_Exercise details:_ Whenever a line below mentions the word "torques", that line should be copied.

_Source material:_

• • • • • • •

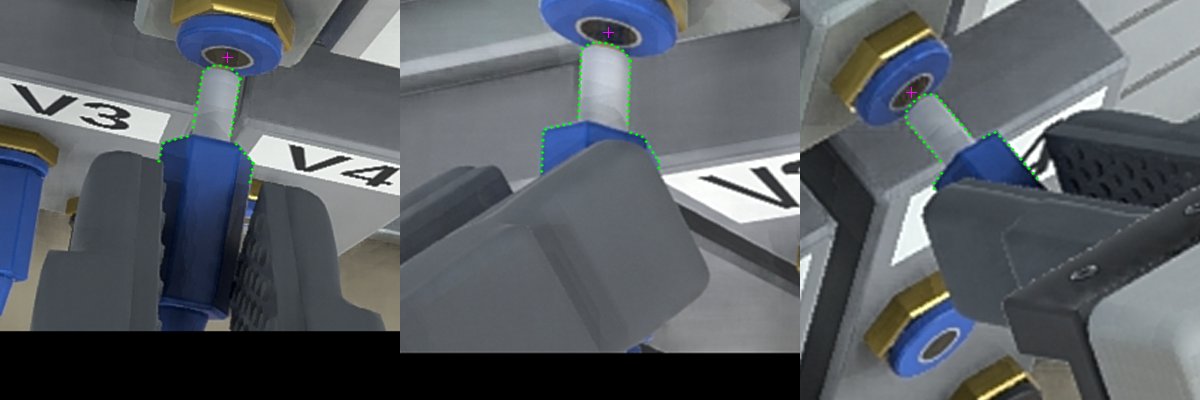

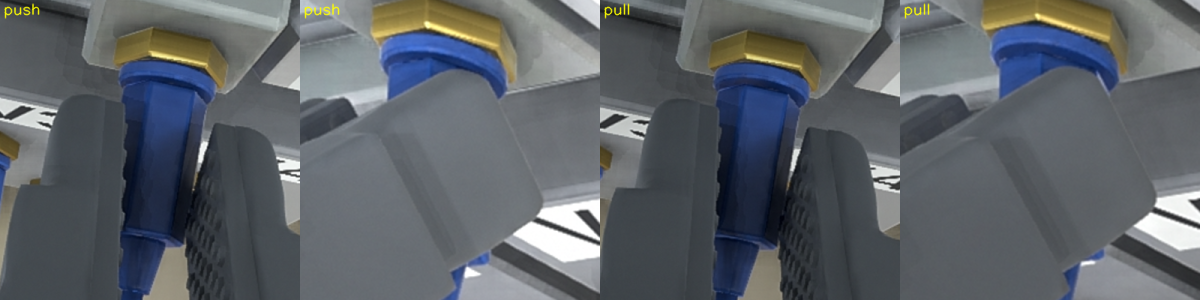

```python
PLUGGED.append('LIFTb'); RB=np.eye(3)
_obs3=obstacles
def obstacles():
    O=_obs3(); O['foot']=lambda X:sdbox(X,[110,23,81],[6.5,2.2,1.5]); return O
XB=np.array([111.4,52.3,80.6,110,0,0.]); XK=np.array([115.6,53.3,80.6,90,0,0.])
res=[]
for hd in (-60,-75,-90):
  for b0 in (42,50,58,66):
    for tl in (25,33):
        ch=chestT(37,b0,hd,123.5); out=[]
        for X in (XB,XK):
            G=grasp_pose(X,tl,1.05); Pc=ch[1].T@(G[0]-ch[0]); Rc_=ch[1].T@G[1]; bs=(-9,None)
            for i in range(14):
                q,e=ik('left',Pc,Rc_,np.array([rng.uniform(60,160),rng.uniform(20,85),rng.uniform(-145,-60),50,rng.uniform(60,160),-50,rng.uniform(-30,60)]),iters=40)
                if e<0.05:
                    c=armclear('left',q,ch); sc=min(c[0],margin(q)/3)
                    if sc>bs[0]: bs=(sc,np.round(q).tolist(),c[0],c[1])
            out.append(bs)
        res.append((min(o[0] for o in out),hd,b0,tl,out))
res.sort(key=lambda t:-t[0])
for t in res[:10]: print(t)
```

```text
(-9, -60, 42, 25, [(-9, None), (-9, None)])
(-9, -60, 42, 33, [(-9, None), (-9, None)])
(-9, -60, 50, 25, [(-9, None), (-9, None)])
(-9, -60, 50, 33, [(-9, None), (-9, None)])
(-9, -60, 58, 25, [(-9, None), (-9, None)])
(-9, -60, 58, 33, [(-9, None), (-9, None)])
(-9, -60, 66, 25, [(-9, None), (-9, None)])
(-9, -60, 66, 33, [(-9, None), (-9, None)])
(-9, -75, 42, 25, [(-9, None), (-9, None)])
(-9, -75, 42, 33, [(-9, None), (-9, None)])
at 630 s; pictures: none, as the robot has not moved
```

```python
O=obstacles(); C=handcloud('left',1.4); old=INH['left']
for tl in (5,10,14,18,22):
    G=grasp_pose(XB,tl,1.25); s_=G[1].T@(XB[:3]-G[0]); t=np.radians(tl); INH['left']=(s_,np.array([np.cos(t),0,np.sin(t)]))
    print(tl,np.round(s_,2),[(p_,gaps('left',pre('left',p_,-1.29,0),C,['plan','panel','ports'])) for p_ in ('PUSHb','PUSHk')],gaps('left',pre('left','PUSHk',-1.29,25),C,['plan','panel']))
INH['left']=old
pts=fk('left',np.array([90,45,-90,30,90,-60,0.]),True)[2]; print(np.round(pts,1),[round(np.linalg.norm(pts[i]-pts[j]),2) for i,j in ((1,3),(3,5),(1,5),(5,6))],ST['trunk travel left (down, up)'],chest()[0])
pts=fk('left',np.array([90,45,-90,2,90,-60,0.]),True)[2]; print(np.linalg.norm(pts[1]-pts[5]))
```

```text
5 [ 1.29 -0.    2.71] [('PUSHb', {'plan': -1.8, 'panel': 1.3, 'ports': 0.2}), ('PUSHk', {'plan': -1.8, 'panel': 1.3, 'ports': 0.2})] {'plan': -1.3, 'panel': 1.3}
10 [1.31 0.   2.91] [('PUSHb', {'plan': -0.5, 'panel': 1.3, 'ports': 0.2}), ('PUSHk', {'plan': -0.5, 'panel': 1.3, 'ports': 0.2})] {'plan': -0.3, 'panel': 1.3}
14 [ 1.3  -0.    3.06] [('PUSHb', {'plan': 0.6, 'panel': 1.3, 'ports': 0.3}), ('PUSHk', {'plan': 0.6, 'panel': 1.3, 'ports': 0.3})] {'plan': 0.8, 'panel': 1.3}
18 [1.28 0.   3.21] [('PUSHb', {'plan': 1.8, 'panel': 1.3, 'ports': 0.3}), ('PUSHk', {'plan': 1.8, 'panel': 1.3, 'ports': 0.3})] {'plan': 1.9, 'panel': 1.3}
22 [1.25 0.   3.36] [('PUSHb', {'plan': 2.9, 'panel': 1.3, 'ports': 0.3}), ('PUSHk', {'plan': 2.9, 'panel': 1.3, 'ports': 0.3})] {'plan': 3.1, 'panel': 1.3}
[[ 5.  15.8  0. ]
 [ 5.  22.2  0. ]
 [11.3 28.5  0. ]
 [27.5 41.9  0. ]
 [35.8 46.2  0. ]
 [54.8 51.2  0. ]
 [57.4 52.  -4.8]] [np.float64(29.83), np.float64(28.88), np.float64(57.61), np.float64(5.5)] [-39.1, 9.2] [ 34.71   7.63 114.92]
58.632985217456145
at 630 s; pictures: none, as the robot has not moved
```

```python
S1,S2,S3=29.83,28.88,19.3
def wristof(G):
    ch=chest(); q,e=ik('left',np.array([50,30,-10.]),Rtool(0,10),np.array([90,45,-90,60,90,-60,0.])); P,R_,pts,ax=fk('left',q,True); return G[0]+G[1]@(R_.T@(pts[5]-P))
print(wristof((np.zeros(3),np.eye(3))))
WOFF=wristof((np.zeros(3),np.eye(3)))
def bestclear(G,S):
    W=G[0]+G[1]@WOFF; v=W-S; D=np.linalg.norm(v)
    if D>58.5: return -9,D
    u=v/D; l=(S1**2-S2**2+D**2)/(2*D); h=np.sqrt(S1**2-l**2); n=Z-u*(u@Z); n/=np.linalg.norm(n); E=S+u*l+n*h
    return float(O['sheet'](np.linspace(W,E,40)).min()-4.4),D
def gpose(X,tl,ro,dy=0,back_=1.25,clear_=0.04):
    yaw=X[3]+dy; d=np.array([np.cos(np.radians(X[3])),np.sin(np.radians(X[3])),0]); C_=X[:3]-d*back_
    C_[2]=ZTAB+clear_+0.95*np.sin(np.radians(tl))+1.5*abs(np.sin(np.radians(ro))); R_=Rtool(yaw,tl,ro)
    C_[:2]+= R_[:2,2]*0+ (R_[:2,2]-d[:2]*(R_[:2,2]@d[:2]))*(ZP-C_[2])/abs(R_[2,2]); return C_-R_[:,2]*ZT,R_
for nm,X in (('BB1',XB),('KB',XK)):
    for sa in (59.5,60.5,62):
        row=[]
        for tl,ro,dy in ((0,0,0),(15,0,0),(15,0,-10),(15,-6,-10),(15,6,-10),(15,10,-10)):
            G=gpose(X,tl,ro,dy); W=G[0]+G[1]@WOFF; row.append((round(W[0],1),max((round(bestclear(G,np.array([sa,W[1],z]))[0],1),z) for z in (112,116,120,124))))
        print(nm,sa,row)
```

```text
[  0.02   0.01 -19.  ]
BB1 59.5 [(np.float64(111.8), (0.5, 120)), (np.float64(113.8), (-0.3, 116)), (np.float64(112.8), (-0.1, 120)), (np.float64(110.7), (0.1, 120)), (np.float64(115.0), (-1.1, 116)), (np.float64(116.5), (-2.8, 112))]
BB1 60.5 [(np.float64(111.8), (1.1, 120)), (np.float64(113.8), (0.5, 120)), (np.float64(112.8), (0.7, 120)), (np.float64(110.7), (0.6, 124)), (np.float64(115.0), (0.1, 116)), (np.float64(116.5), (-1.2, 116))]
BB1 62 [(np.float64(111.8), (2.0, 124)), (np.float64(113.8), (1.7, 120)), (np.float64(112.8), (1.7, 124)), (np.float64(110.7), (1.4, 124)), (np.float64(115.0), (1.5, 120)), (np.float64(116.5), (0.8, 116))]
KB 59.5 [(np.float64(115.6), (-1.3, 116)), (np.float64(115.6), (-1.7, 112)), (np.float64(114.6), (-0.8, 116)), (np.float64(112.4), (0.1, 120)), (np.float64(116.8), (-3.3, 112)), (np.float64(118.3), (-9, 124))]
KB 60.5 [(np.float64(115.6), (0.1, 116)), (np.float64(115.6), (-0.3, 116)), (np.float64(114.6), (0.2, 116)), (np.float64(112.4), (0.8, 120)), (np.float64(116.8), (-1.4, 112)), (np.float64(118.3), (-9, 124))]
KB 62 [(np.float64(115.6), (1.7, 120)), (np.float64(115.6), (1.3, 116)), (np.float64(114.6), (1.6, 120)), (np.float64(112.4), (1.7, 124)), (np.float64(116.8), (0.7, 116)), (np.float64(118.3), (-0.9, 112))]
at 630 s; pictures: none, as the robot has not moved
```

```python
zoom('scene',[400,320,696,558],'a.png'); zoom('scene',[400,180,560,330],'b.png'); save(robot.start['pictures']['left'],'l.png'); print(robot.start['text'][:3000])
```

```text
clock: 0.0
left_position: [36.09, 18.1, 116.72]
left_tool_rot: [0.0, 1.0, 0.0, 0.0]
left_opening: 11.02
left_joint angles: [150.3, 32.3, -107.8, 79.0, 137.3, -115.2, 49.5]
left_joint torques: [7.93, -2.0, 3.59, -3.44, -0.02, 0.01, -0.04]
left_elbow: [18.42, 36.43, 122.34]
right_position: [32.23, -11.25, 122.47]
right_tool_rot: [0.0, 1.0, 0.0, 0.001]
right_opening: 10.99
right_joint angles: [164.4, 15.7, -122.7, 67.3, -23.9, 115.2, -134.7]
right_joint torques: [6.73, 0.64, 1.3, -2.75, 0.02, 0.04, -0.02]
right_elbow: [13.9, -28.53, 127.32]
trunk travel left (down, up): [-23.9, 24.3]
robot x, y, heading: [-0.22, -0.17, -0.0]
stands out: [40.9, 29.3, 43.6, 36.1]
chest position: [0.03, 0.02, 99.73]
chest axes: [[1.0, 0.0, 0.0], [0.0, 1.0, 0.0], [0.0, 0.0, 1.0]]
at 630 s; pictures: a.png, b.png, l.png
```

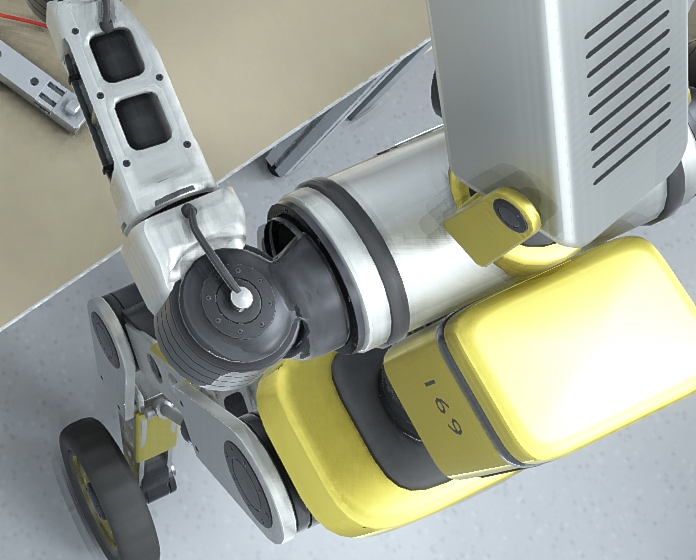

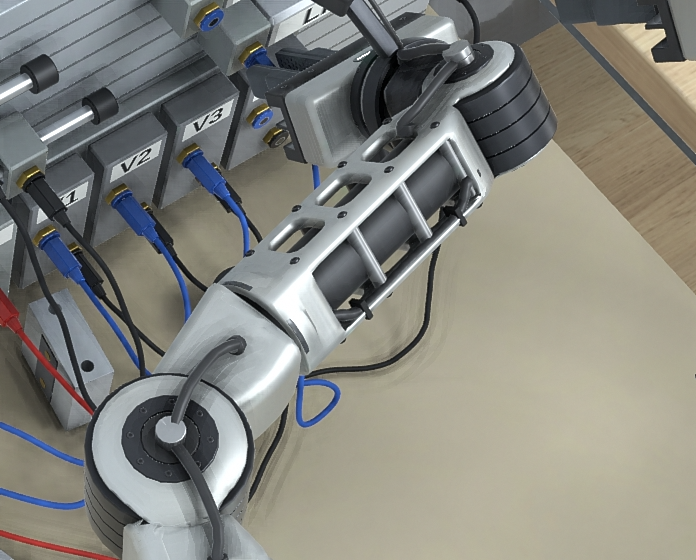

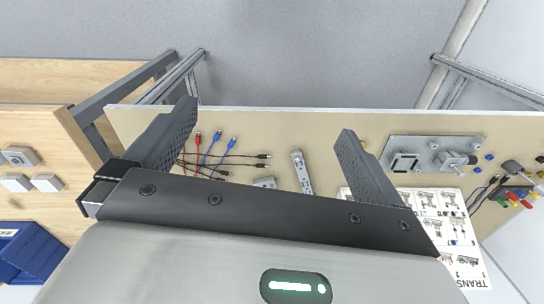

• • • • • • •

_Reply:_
left_joint torques: [7.93, -2.0, 3.59, -3.44, -0.02, 0.01, -0.04]
right_joint torques: [6.73, 0.64, 1.3, -2.75, 0.02, 0.04, -0.02]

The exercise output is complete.